L to R: Ann Trason, Hassiba Boulmerka, Constantina Tomescu Dita, Yuko Arimori, Priscilla Welch, Fatuma Roba, Naoko Takahashi, Paula Radcliffe.

I can remember how proud I was that day in 1984 as I lined up on the track at Santa Monica College, next to the likes of Grete Waitz, Ingrid Kristiansen, Joan Benoit, Rosa Mota, Priscilla Welch, Jacqueline Gareau, Anne Audain and Julie Brown. I was proud to be an Olympian, but it was much more than that: I was a marathon runner and the women I stood beside on the start line were not just my competitors but my comrades who had played their part in getting us here. We were not just representing ourselves or our respective countries but all women, those brave ones who had gone before us, and the many who would follow. We were making history and we knew it.

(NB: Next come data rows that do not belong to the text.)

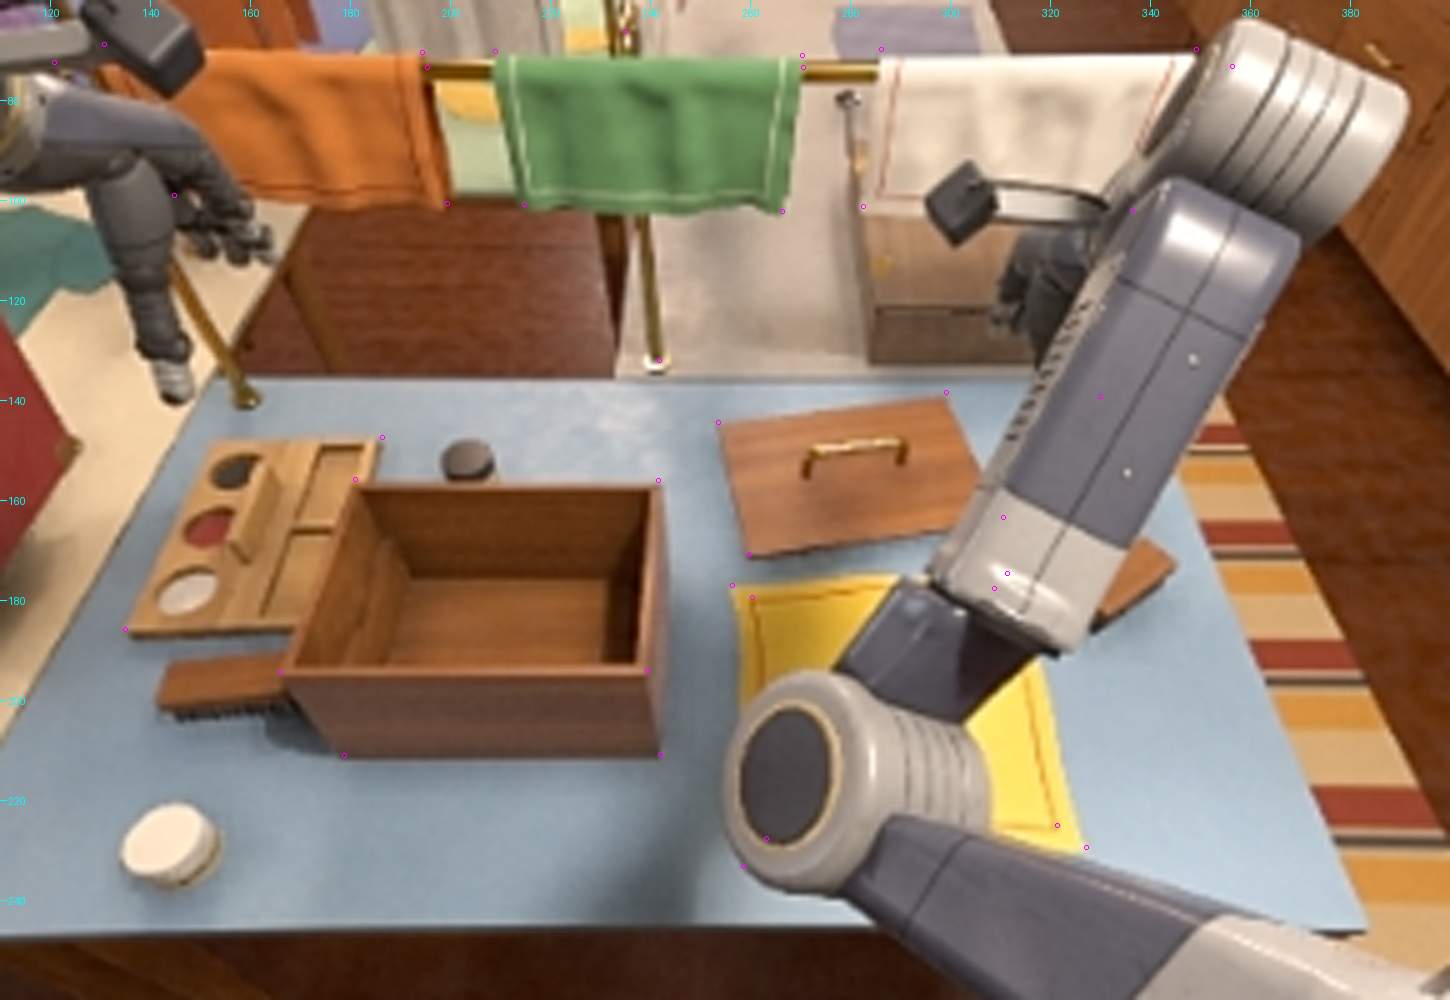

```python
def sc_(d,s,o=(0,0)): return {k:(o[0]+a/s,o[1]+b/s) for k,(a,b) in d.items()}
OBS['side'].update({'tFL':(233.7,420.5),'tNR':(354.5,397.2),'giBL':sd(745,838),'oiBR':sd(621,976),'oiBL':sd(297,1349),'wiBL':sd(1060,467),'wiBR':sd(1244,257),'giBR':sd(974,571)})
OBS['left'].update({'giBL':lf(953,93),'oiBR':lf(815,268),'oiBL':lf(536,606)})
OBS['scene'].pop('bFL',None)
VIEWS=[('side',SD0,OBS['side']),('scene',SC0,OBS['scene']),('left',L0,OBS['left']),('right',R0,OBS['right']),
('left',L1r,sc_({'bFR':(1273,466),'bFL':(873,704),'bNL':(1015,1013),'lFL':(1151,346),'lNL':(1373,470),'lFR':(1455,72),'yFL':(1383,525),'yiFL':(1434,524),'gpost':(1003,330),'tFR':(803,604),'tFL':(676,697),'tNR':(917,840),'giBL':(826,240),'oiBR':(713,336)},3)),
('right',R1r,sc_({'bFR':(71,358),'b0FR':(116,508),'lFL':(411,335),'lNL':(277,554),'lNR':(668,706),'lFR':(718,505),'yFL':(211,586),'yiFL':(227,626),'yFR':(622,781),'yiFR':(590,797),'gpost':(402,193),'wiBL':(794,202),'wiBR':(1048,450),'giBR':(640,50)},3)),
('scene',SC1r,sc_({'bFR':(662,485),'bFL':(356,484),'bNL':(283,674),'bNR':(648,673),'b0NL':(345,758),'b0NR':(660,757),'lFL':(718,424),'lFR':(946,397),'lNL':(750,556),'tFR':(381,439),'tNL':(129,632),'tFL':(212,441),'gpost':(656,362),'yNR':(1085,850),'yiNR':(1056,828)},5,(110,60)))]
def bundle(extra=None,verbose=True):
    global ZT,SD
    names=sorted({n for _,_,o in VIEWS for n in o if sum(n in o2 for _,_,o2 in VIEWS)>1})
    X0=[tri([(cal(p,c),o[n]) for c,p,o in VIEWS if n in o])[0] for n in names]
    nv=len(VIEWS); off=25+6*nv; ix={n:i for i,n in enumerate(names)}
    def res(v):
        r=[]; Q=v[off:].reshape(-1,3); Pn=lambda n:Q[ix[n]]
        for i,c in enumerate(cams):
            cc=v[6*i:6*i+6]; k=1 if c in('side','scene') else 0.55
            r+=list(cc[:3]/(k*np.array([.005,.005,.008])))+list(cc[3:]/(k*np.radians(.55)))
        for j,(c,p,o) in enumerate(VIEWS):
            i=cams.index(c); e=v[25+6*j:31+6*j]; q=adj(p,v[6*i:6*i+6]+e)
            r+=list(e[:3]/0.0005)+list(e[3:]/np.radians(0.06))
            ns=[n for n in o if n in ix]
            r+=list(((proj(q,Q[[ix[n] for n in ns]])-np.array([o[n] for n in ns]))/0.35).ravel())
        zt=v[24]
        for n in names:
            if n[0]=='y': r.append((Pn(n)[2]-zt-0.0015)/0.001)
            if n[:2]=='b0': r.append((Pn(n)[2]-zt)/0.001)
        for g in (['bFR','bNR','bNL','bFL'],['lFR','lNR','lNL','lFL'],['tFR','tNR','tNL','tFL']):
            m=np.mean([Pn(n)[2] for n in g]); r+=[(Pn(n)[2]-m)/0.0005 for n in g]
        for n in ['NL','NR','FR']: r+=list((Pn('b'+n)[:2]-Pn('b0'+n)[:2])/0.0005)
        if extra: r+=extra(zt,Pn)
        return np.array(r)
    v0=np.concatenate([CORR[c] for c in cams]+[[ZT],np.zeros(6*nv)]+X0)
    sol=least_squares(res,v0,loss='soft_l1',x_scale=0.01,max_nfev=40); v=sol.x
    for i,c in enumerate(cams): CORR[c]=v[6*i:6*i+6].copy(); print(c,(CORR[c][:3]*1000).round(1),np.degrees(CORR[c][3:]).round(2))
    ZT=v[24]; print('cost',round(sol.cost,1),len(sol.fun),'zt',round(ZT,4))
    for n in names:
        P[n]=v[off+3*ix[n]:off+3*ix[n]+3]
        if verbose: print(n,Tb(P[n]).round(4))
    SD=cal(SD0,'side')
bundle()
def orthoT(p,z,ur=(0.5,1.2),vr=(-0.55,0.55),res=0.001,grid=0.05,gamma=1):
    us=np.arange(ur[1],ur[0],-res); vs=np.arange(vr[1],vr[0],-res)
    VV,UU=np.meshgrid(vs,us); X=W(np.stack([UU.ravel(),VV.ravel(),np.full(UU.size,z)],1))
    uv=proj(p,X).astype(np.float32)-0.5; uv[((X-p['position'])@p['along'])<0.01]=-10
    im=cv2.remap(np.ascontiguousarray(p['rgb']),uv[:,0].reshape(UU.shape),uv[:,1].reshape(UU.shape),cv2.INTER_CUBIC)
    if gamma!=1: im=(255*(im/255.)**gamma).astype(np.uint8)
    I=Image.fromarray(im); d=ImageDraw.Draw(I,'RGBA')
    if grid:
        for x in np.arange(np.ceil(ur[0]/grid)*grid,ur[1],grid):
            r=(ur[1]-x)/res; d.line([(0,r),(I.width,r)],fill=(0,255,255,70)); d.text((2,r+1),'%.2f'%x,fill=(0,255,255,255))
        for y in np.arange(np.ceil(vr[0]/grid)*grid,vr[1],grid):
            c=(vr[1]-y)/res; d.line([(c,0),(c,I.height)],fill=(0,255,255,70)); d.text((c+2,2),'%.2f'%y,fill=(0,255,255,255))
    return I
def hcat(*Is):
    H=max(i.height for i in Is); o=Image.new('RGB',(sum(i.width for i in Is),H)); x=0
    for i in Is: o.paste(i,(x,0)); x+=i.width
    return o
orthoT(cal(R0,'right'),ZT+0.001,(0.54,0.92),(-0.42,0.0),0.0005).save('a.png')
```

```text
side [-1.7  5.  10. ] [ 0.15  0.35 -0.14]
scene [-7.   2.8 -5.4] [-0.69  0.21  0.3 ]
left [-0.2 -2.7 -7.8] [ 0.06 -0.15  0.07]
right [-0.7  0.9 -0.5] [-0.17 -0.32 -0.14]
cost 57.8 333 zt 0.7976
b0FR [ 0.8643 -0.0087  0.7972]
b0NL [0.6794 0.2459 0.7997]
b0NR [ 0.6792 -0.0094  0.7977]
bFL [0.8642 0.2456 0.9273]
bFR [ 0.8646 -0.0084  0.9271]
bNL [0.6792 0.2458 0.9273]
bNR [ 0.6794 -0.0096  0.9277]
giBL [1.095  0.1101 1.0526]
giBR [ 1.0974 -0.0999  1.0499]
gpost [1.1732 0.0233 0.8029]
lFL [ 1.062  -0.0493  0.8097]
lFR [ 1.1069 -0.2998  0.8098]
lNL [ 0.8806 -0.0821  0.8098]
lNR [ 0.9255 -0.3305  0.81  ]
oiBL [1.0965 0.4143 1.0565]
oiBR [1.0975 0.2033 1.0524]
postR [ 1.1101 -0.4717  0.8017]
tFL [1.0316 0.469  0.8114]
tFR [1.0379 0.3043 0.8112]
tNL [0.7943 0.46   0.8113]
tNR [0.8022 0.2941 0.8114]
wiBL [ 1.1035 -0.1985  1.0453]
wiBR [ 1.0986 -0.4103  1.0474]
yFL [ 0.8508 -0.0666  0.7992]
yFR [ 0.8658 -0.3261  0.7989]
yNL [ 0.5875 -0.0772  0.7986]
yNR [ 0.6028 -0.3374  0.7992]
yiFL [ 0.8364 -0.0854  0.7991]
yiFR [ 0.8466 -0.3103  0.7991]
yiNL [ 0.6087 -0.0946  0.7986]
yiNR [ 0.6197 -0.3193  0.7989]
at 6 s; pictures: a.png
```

For the first time ever, eighty-eight years after Melpomene’s unwelcome Olympic run, about fifty women strode, uteri intacti, through the open gates to finish a marathon inside the Olympic Stadium, their efforts celebrated, their names officially recorded. Woman, as distance runner, had long ago arrived ahead of her time - now the world had finally caught up with her.


Yes, I am proud to boast: August 5th 1984, Los Angeles - I was there!